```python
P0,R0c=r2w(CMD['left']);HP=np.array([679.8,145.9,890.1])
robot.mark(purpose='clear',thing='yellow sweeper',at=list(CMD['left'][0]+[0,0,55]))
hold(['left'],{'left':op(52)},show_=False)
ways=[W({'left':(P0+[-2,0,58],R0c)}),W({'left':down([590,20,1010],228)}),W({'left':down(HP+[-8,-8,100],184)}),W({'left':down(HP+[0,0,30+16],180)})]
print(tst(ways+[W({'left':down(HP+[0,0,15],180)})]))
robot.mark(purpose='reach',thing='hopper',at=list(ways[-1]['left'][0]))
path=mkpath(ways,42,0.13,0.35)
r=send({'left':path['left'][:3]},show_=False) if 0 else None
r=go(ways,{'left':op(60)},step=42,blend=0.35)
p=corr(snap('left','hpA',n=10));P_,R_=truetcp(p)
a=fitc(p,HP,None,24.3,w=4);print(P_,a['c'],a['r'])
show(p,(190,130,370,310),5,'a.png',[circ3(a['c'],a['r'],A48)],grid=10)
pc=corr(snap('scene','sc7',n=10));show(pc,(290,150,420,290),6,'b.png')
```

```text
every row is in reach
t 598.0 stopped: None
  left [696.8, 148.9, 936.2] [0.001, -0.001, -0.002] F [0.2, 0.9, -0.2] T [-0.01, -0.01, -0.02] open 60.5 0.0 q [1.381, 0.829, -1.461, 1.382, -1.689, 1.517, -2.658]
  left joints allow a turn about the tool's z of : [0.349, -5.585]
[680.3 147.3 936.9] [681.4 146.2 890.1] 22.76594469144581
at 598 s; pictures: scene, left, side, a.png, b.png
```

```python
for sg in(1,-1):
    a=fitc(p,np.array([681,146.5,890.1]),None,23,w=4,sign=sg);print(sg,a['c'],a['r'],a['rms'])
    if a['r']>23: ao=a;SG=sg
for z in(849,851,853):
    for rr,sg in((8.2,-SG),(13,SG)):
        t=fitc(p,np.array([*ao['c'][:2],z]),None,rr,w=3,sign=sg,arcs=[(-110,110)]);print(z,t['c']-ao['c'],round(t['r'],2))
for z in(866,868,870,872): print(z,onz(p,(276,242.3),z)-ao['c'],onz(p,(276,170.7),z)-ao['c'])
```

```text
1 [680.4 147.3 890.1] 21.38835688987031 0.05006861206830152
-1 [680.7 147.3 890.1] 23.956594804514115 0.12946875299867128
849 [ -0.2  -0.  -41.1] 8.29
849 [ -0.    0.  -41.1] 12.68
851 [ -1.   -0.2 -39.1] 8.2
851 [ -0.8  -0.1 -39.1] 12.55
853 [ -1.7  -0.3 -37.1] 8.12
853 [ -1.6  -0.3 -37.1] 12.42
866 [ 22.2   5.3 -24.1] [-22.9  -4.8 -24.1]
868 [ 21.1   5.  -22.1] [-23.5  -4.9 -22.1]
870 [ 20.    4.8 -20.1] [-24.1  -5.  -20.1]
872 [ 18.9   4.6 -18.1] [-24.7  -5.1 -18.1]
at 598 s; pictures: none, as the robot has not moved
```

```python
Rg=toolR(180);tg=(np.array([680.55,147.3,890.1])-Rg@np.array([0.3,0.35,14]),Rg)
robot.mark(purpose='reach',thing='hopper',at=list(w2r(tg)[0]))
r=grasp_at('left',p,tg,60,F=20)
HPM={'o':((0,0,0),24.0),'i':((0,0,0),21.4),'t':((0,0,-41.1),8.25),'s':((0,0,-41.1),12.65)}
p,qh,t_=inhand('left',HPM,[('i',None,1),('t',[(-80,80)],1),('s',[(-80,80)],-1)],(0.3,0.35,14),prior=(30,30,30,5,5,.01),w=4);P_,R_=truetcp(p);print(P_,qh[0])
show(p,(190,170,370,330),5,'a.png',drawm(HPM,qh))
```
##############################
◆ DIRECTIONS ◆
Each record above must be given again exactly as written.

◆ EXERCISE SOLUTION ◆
```python
P0,R0c=r2w(CMD['left']);HP=np.array([679.8,145.9,890.1])
robot.mark(purpose='clear',thing='yellow sweeper',at=list(CMD['left'][0]+[0,0,55]))
hold(['left'],{'left':op(52)},show_=False)
ways=[W({'left':(P0+[-2,0,58],R0c)}),W({'left':down([590,20,1010],228)}),W({'left':down(HP+[-8,-8,100],184)}),W({'left':down(HP+[0,0,30+16],180)})]
print(tst(ways+[W({'left':down(HP+[0,0,15],180)})]))
robot.mark(purpose='reach',thing='hopper',at=list(ways[-1]['left'][0]))
path=mkpath(ways,42,0.13,0.35)
r=send({'left':path['left'][:3]},show_=False) if 0 else None
r=go(ways,{'left':op(60)},step=42,blend=0.35)
p=corr(snap('left','hpA',n=10));P_,R_=truetcp(p)
a=fitc(p,HP,None,24.3,w=4);print(P_,a['c'],a['r'])
show(p,(190,130,370,310),5,'a.png',[circ3(a['c'],a['r'],A48)],grid=10)
pc=corr(snap('scene','sc7',n=10));show(pc,(290,150,420,290),6,'b.png')
```

```text
every row is in reach
t 598.0 stopped: None
  left [696.8, 148.9, 936.2] [0.001, -0.001, -0.002] F [0.2, 0.9, -0.2] T [-0.01, -0.01, -0.02] open 60.5 0.0 q [1.381, 0.829, -1.461, 1.382, -1.689, 1.517, -2.658]
  left joints allow a turn about the tool's z of : [0.349, -5.585]
[680.3 147.3 936.9] [681.4 146.2 890.1] 22.76594469144581
at 598 s; pictures: scene, left, side, a.png, b.png
```

```python
for sg in(1,-1):
    a=fitc(p,np.array([681,146.5,890.1]),None,23,w=4,sign=sg);print(sg,a['c'],a['r'],a['rms'])
    if a['r']>23: ao=a;SG=sg
for z in(849,851,853):
    for rr,sg in((8.2,-SG),(13,SG)):
        t=fitc(p,np.array([*ao['c'][:2],z]),None,rr,w=3,sign=sg,arcs=[(-110,110)]);print(z,t['c']-ao['c'],round(t['r'],2))
for z in(866,868,870,872): print(z,onz(p,(276,242.3),z)-ao['c'],onz(p,(276,170.7),z)-ao['c'])
```

```text
1 [680.4 147.3 890.1] 21.38835688987031 0.05006861206830152
-1 [680.7 147.3 890.1] 23.956594804514115 0.12946875299867128
849 [ -0.2  -0.  -41.1] 8.29
849 [ -0.    0.  -41.1] 12.68
851 [ -1.   -0.2 -39.1] 8.2
851 [ -0.8  -0.1 -39.1] 12.55
853 [ -1.7  -0.3 -37.1] 8.12
853 [ -1.6  -0.3 -37.1] 12.42
866 [ 22.2   5.3 -24.1] [-22.9  -4.8 -24.1]
868 [ 21.1   5.  -22.1] [-23.5  -4.9 -22.1]
870 [ 20.    4.8 -20.1] [-24.1  -5.  -20.1]
872 [ 18.9   4.6 -18.1] [-24.7  -5.1 -18.1]
at 598 s; pictures: none, as the robot has not moved
```

```python
Rg=toolR(180);tg=(np.array([680.55,147.3,890.1])-Rg@np.array([0.3,0.35,14]),Rg)
robot.mark(purpose='reach',thing='hopper',at=list(w2r(tg)[0]))
r=grasp_at('left',p,tg,60,F=20)
HPM={'o':((0,0,0),24.0),'i':((0,0,0),21.4),'t':((0,0,-41.1),8.25),'s':((0,0,-41.1),12.65)}
p,qh,t_=inhand('left',HPM,[('i',None,1),('t',[(-80,80)],1),('s',[(-80,80)],-1)],(0.3,0.35,14),prior=(30,30,30,5,5,.01),w=4);P_,R_=truetcp(p);print(P_,qh[0])
show(p,(190,170,370,330),5,'a.png',drawm(HPM,qh))
```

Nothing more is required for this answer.